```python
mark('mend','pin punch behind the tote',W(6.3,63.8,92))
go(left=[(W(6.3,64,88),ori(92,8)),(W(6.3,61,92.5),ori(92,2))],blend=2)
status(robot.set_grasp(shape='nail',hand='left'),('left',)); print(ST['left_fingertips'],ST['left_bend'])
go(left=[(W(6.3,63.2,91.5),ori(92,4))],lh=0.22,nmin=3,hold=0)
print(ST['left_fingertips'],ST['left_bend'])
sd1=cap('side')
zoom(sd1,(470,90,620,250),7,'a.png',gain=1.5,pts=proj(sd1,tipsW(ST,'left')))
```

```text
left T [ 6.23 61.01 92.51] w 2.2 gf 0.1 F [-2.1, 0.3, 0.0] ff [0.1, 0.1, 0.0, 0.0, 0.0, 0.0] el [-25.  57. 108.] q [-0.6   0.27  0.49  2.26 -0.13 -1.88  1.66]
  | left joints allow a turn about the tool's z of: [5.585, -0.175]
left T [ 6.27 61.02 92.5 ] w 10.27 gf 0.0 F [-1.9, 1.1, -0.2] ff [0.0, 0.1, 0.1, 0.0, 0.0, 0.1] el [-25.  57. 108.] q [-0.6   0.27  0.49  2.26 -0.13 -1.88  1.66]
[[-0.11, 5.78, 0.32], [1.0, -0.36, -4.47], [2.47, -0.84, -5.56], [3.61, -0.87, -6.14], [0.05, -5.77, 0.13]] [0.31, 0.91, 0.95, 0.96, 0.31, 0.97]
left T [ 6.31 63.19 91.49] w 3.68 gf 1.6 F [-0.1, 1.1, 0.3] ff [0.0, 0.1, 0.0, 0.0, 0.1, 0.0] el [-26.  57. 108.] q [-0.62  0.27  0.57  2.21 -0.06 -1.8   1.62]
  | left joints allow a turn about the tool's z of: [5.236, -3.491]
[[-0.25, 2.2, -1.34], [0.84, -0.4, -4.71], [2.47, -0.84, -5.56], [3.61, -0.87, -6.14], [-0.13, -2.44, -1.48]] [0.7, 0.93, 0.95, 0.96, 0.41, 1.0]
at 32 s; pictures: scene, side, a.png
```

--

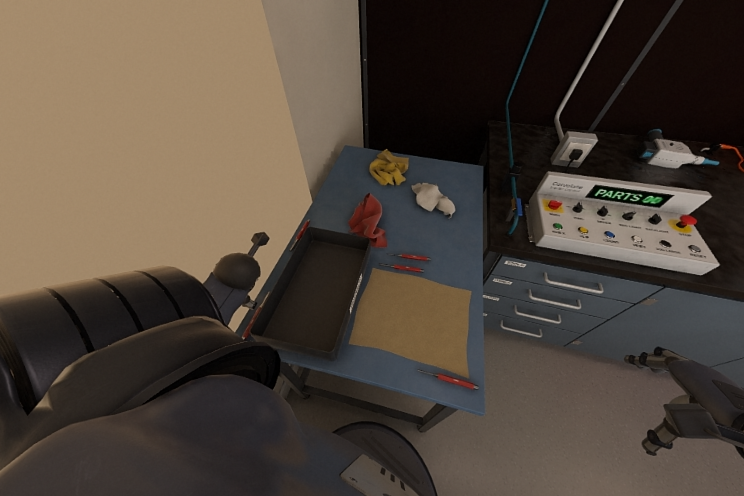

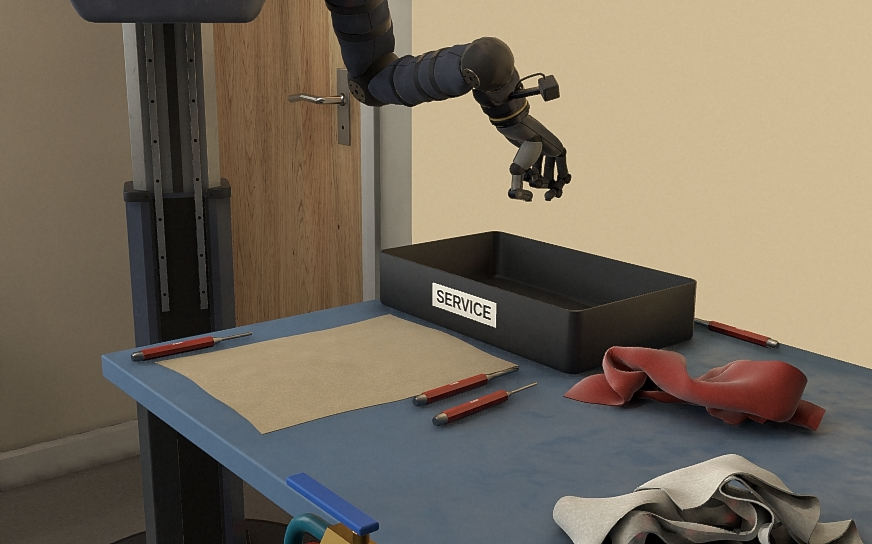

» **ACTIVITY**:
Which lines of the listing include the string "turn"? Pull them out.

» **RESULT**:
  | left joints allow a turn about the tool's z of: [5.585, -0.175]
  | left joints allow a turn about the tool's z of: [5.236, -3.491]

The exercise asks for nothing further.